There are two different types of carbohydrates: simple and complex carbohydrates. People should limit their consumption of simple carbohydrates like pasta, white bread, and rice as they can increase body weight.
Meanwhile, the body needs complex carbohydrates to support the digestive function, nervous system, brain function, and immune system. You can find complex carbohydrates in brown rice, quinoa, vegetables, fruits, or barley.
People who want to lose weight should avoid starchy vegetables like potatoes, corn, and peas. They cause weight gain because they contain lots of sugars that can spike glucose.
Water is probably the most important nutrient a person needs. A person can only survive for a few days without drinking water. Slight dehydration can cause headaches, thus affecting physical and mental functioning.
The human body is mostly made up of water because every cell requires water to function. Water helps in different body functions, such as transporting nutrients, regulating the fluid balance and body temperature, preventing constipation, and hydration.
The best source of water to drink is unsweetened water from tap or bottled sources. For people who don’t like the taste of plain water, they can add a squeeze of lemon or any citrus fruits.
Nutrients Intake Recommendations
When taking these nutrients, it’s best to consume just the right amount because a little or too much of anything can be dangerous. Hence, here are the dietary guidelines to follow for every nutrient intake.
Vitamins & Minerals
Here’s the recommended dietary allowance of some important vitamins and minerals for adults ages 19 or older:
- Calcium: 1000 mg/day
- Chloride: 2,300 mg/day
- Vitamin B complex: 425 to 550 mg/day
- Copper: 900 micrograms/day
- Fluoride: 3-4 mg/day
- Folic acid: 400 micrograms/day
- Iodine: 150 micrograms/day
- Iron: 8-18 mg/day
- Magnesium: 300-400 mg/day
- Manganese: 1.8-2.3 mg/day
- Phosphorus: 700 mg/day
- Selenium: 55 micrograms/day
- Sodium: 1500 mg/day
- Zinc: 8-11 mg/day
- Vitamin A: 700-900 micrograms/day
- Vitamin B3: 14-16 mg/day
- Vitamin B6: 1.3-1.7 mg/day
- Vitamin C: 75-90 mg/day
- Vitamin D: 600-800 IU/day
- Vitamin E: 22.4 IU/day
If you’re a healthy weight, aim for 0.36 to 0.6 grams per pound (0.8 to 1.3 grams per kg). This amounts to 56 to 91 grams per day for the average male and 46 to 75 grams for the average female.

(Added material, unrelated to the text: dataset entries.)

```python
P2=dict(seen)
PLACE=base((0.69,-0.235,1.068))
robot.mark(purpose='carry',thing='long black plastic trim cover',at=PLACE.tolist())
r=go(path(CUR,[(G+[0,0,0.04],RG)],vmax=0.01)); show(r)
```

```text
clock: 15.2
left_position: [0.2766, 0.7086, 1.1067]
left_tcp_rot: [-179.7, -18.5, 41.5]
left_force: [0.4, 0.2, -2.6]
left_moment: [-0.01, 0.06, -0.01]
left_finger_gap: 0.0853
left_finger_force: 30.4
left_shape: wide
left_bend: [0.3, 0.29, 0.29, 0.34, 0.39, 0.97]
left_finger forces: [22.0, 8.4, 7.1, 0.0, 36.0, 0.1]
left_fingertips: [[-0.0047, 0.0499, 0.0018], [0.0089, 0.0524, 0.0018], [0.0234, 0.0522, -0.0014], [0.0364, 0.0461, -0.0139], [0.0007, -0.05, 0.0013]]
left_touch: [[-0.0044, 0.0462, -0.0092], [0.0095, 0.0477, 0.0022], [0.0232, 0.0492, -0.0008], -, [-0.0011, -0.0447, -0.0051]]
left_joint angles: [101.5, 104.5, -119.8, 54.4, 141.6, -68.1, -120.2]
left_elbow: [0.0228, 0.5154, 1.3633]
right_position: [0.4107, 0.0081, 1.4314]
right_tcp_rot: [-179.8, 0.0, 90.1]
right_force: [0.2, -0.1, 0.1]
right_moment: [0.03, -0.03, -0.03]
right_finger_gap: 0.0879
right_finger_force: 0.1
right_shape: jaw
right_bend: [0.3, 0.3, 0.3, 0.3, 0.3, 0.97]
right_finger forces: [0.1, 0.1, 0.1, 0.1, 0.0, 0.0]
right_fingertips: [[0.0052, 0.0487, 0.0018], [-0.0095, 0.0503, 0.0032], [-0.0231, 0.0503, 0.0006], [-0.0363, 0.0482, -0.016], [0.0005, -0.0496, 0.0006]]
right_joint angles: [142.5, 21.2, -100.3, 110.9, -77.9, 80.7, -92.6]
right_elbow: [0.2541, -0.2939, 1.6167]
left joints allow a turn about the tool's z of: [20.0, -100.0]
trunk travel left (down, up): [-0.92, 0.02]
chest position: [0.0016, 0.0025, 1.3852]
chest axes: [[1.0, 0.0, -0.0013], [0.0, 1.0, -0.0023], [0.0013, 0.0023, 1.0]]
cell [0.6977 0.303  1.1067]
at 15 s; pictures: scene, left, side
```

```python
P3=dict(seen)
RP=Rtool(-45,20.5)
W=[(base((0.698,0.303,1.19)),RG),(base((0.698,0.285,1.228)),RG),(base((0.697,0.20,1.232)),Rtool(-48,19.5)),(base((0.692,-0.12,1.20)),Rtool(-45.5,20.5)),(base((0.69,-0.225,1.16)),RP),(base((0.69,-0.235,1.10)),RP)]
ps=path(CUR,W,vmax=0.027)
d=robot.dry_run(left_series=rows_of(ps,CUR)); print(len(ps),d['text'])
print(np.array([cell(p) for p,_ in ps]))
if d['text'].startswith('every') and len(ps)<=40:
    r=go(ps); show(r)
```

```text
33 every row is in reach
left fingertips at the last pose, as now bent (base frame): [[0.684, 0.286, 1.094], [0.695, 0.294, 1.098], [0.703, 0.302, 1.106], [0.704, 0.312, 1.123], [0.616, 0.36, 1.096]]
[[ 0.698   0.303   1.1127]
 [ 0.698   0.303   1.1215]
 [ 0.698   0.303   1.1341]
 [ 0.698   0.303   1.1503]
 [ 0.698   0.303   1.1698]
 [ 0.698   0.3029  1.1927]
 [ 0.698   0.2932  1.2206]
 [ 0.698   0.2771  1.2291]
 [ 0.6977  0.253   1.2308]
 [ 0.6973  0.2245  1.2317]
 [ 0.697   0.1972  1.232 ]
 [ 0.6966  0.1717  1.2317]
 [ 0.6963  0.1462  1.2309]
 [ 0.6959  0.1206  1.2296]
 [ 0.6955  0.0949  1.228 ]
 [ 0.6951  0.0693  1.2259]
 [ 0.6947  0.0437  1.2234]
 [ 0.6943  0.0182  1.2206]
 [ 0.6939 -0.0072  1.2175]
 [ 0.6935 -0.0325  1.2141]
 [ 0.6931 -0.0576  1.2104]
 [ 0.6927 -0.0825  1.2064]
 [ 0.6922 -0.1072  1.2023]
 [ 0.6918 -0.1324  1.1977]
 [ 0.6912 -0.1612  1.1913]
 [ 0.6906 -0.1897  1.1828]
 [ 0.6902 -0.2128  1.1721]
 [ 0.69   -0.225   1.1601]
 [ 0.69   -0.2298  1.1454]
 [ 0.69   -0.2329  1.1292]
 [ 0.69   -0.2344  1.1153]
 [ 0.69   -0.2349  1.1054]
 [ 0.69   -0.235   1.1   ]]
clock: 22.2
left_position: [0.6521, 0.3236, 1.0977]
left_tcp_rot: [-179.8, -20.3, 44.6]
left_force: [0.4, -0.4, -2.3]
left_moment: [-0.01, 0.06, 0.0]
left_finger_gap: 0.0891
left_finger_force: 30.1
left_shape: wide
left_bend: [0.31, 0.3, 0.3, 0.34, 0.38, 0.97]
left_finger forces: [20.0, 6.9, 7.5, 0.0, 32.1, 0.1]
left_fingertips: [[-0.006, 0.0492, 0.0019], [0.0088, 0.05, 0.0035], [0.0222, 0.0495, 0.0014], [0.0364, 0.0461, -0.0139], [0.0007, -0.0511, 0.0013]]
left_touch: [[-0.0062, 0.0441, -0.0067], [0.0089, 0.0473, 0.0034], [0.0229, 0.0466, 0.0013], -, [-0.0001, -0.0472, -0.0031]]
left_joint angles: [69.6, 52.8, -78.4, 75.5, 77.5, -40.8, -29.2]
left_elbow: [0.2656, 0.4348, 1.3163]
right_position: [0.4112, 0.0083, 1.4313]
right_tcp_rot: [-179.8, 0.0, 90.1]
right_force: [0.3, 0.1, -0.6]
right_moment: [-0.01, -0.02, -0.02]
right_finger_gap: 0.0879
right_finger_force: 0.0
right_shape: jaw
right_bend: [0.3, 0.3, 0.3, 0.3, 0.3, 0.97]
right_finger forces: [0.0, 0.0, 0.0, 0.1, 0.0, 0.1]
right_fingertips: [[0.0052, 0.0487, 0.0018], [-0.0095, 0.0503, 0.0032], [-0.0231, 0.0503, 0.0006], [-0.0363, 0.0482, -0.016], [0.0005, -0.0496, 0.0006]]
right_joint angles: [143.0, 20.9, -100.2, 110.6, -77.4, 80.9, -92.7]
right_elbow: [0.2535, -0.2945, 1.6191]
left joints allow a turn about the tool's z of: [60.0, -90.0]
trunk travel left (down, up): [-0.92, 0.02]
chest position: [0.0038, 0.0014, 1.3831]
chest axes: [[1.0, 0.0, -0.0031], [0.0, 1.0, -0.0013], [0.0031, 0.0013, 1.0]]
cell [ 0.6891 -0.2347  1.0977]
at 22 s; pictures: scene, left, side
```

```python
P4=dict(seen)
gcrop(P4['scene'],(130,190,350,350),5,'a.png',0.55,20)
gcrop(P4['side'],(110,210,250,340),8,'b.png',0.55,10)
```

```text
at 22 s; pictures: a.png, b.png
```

The dietary reference intake for fat in adults is 20 to 35% of total calories from fat. That’s about 44 to 77 grams of fat per day if you eat 2000 calories daily.
The dietary guidelines for carbohydrates make up 45 to 65% of total daily calories. So, if you get 2000 calories a day, the carbohydrate intake should be around 900 to 1300 calories. This means 225 to 325 grams of carbohydrates a day.
For optimal health, a person should consume all six types of essential nutrients. These nutrients support different body functions, including growth, disease prevention, and immune functions.
In general, proteins, carbohydrates, and fats are the body’s fuel source. Meanwhile, vitamins, minerals, and water are essential for metabolism and proper utilization of these nutrients.
Since there are a variety of nutrients the body needs, people with digestive issues who take certain medications or have other conditions may require special support to help them get the body’s essential nutrients.
But before you do that, you may want to see a dietitian discuss their nutritional intake before taking any supplements.